Índice de 24 horas en la vida de una mujer de Stefan ZweigCapítulo anteriorCapítulo siguienteBiblioteca Virtual Antorcha

VI

La señora C., interrumpió de nuevo, y súbitamente el relato. Se levantó del sillón. Parecía que su voz iba a quebrarse. Volvióse hacia la ventana, miró en silencio unos minutos por los cristales, o, quizá sólo apoyó la frente contra el frío vidrio. No me atreví a mirarla, pues comprendí el angustioso dolor de la anciana. Permanecí, pues, en silencio, y así esperé hasta que ella, con pasos lentos, tornó a sentarse junto a mi.

- Bueno; ya le he dicho lo más difícil. Espero que creerá si le juro otra vez por todo lo más sagrado, por mi honor y por mis hijos, que hasta aquel instante no había reparado en la posibilidad de una unión con aquel desconocido; y que si llegué a caer fue de una manera inconsciente, sin la intervención de mi voluntad. Me precipité en aquella situación como quien lo hace por un escotillón abierto inesperadamente en el llano camino de mi existencia.

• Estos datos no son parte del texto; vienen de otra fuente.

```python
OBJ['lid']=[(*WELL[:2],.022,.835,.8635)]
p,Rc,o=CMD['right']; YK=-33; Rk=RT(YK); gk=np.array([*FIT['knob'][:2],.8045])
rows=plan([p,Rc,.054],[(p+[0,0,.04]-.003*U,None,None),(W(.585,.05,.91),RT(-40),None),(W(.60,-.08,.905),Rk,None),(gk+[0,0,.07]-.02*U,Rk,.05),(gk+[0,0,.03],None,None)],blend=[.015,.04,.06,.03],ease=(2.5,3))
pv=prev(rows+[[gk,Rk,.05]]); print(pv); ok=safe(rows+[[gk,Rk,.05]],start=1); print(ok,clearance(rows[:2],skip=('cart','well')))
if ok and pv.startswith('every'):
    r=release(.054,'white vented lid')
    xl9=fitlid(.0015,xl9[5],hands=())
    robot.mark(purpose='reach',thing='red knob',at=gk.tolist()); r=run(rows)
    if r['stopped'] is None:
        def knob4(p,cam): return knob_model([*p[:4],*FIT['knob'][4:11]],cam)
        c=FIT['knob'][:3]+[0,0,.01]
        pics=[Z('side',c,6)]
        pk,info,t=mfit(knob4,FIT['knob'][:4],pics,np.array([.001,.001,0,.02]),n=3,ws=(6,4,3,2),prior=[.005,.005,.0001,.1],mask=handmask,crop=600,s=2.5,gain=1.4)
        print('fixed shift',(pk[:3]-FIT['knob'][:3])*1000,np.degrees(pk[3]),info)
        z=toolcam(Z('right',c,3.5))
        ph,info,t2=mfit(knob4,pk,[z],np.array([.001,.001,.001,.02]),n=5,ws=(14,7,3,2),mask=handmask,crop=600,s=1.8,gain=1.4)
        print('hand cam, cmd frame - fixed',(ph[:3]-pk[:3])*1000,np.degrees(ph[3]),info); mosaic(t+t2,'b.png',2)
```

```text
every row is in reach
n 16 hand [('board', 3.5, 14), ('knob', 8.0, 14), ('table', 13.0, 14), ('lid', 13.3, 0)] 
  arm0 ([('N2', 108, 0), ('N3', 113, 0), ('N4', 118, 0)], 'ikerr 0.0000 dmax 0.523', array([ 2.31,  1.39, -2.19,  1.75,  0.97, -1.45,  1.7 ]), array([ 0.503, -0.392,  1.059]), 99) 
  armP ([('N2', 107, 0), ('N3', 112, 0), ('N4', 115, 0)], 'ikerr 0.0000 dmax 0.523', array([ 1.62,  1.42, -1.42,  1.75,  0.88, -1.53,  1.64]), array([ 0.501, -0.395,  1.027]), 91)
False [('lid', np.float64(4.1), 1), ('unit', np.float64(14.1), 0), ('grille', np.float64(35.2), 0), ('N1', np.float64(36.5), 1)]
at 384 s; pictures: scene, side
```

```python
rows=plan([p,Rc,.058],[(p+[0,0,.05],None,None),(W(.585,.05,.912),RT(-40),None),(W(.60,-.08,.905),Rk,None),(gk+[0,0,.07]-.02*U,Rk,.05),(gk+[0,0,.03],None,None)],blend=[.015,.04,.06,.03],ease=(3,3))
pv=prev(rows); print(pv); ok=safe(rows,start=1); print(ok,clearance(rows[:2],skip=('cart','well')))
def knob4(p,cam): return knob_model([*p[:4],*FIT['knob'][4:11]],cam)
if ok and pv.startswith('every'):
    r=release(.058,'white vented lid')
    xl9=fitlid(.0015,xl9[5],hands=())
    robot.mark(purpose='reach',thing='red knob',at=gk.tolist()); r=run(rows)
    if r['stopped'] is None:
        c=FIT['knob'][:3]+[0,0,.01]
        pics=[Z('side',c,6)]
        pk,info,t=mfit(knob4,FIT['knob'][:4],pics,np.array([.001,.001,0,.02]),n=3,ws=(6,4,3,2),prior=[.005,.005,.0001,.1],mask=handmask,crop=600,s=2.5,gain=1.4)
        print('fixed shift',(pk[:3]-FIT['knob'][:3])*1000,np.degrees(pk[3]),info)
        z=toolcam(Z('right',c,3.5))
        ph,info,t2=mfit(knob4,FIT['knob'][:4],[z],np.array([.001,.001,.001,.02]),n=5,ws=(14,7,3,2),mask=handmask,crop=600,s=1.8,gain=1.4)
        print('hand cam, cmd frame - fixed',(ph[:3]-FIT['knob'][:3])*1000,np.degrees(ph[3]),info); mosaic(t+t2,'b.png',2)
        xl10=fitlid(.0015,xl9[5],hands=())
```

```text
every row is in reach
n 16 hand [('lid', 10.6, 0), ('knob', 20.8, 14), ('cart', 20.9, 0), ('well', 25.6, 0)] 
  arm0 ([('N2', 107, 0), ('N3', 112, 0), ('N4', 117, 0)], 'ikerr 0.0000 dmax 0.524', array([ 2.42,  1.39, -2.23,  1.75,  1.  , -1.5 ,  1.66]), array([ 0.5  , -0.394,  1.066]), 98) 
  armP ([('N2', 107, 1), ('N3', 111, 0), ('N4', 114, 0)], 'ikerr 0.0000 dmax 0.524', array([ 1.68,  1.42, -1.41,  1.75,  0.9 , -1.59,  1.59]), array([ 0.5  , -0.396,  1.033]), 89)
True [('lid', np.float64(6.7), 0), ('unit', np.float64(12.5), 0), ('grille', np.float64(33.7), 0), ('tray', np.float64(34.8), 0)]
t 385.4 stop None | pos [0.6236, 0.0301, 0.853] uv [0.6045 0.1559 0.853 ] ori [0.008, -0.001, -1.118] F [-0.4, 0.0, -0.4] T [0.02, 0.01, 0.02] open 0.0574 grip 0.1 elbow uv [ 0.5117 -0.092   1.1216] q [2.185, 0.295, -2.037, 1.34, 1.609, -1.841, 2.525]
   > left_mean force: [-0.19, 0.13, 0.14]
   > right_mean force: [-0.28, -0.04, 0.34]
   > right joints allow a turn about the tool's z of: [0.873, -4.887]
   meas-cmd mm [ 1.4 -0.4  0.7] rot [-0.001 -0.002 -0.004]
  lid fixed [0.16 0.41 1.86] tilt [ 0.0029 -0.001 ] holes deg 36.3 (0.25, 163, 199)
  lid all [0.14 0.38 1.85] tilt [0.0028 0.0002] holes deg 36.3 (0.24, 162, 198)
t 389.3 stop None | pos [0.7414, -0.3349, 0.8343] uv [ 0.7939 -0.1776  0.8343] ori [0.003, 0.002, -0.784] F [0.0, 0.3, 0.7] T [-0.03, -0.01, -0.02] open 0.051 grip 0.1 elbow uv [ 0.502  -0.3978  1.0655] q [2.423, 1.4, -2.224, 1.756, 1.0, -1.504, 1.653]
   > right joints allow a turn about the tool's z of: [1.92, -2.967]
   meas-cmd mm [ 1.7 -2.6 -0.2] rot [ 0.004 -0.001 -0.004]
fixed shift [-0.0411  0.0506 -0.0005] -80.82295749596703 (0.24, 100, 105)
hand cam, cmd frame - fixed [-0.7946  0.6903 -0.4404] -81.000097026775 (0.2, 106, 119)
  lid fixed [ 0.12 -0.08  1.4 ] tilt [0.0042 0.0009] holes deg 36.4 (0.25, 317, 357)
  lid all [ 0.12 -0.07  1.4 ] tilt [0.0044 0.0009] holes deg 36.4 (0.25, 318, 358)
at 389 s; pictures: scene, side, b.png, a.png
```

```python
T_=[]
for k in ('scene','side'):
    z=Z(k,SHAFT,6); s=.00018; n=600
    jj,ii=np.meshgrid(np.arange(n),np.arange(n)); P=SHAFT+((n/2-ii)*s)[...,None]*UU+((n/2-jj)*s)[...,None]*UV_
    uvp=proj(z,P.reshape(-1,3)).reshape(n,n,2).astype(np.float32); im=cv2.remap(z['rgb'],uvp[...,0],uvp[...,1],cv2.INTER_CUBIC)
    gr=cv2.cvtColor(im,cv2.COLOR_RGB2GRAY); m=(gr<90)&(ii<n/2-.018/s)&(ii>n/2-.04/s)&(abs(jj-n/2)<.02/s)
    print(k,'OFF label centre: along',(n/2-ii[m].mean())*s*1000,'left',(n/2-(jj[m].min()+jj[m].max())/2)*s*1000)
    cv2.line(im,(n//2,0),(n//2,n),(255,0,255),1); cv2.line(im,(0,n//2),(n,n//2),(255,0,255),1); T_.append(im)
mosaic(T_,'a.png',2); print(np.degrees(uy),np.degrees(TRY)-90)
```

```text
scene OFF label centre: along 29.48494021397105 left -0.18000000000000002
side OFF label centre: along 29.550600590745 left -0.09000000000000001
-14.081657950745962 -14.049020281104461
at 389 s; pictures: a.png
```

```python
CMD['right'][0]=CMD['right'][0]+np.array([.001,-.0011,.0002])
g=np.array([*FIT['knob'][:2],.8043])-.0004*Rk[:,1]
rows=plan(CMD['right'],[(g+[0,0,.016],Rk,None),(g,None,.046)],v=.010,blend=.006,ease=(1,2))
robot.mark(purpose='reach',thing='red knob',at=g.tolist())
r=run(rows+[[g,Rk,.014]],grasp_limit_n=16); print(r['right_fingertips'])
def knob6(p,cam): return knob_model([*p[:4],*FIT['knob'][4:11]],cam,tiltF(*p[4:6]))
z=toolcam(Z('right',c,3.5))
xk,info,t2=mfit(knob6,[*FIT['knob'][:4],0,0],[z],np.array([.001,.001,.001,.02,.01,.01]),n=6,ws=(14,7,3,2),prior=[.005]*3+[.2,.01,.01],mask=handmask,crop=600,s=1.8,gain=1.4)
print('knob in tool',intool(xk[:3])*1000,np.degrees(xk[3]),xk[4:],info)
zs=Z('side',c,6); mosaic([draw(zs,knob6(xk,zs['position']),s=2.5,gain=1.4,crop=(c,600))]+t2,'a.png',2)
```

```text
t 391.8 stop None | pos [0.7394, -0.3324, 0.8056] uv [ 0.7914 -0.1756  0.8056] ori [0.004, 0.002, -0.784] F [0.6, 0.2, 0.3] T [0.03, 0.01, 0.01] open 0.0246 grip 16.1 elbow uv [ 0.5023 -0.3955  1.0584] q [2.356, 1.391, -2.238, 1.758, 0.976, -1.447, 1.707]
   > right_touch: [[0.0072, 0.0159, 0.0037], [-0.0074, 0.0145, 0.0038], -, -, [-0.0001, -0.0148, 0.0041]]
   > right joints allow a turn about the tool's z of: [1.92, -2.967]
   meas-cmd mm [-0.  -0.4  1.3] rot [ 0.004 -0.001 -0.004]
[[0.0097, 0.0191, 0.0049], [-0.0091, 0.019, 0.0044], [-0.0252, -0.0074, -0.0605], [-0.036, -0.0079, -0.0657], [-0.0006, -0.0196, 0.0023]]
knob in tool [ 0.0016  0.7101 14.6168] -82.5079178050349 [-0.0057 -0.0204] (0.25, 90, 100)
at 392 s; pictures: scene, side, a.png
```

Prometí confesarle a usted y decirme a mi misma toda la verdad; repito; pues, una vez más, que debido únicamente a un exaltado empeño de auxiliarlo y no por ningún otro móvil, por ninguna inclinación personal, en fin, sin segunda intención alguna, sin el menor presentimiento, vine a caer en aquella aventura trágica y extraña.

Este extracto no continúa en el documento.